Pocos días después de volver a ver en la televisión la película de Jacques Cousteau —su preferida—, Kristen tuvo sueños marítimos, llenos de aire cálido. Primero se trataba de una playa veraniega; luego, las estaciones avanzaban, el otoño caía en picado sobre la superficie del mar, como un ave marina, y reaparecía en forma de hielo, nieve disuelta sobre el azul grisáceo que se perdía en el horizonte; invierno polar, salpicado de lobos blancos, blancas liebres, linces y osos cada vez más albinos. Hubo momentos en que los peces dinamitados, los cachalotes heridos, los tiburones torturados emergieron, y Kristen empezó a angustiarse. Enseguida las imágenes ya no correspondían a Le Monde du silence; otros documentales ecologistas de PBS se le superpusieron. El frío apretaba, seco, raspando huesos; ella tiritaba y aun dormida sentía el castañeteo de dientes. En el Canadá hay pavorosas matanzas de focas, incluso caen las jóvenes, las recién nacidas y las fáciles, fofas, frágiles focas que amamantan. Los cazadores les descargan garrotazos furiosos, les pulverizan el cráneo; ellas expiran entre vómitos sanguinolentos que se hacen más rojos y más asquerosos sobre la blancura de la nieve, del hielo, sobre las rocas escarchadas. Ni un grito: no hay quien las oiga. Palo y palo; muere foca tras foca a palo recio porque las pieles no pueden venderse con agujeros. Palo con una y palo con otra. Al fondo, el mar se funde con la niebla lejana y la masacre del primer plano domina esa y otras distancias, hasta aproximarse, cada vez más amenazadora, a la mujer que sueña.

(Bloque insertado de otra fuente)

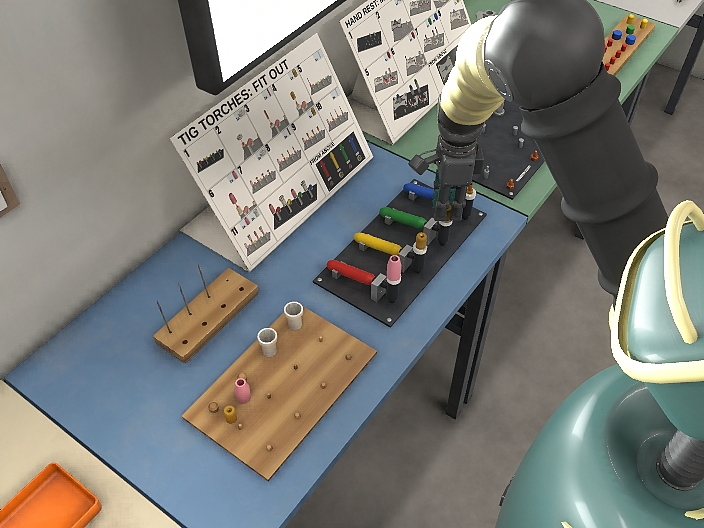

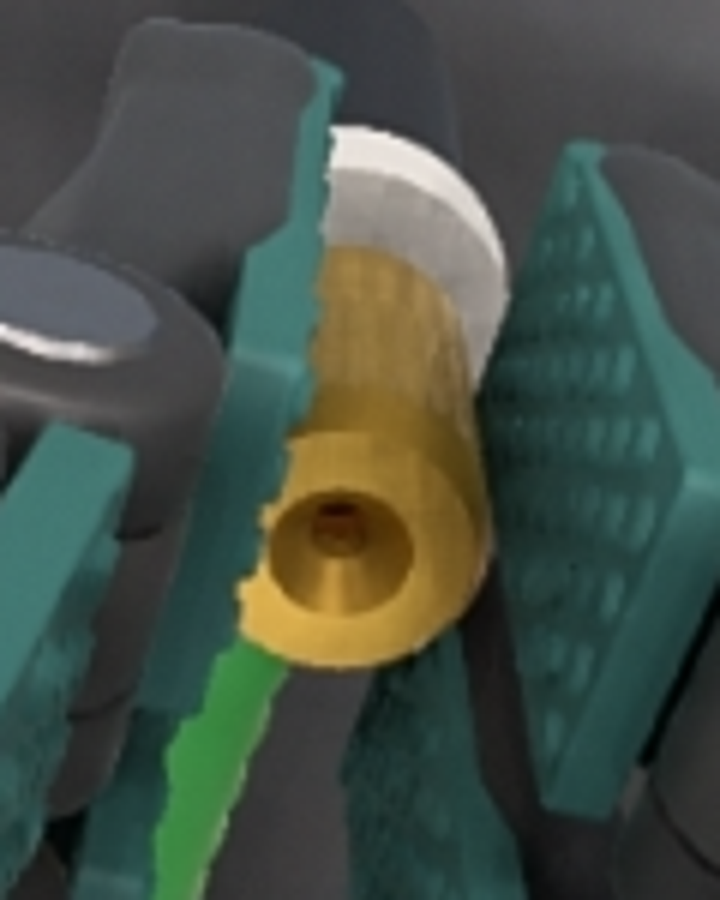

Kristen se despertó de un bote, atragantándose con entrañas que le costó devolver a su sitio. Cuando el corazón recobró su ritmo normal, decidió abandonar la cama, ir a sentarse al lado de la ventana que daba al patio trasero y a la madrugada. El reloj marcaba solo las doce y veinticinco. La oscuridad no era pétrea: el verano proseguía su curso y la humedad parecía iluminar el cielo negro. ¿Cómo podía haberse puesto a soñar con el círculo ártico? Trató de sonreír, pero en su vigilia las pobres focas aún agonizaban.

Algo afuera le llamó la atención: un auto llegaba. Era el Dodge antediluviano de Bobby. Dios mío, pensó ella, a estas horas… Se dio cuenta de que se había ido a acostar temprano, como a las ocho y media de la noche, y Bobby se había quedado en la sala frente a la televisión, masticando nueces y tomando cerveza. Era usualmente así. ¿Adónde podía haber salido después de que ella se acostó? No tenía respuesta para esa pregunta, y menos para la que se hizo de inmediato: ¿cuántas veces más habría salido por la noche, sin decirle nada?

Del auto se bajó Bobby. Bobby se bajó primero, porque enseguida se abrió la otra portezuela.

Era una mujer.

Kristen no supo si debía quedarse mirando. Se puso detrás de las cortinas, y se sintió peor que antes, regañándose a sí misma por espiar, por no poder separarse del vidrio, con los ojos ávidos de información. Culpable, nerviosa, acaso feliz, si consideraba que su Bobby, por fin, se portaba como un hombre normal —o algo por el estilo—.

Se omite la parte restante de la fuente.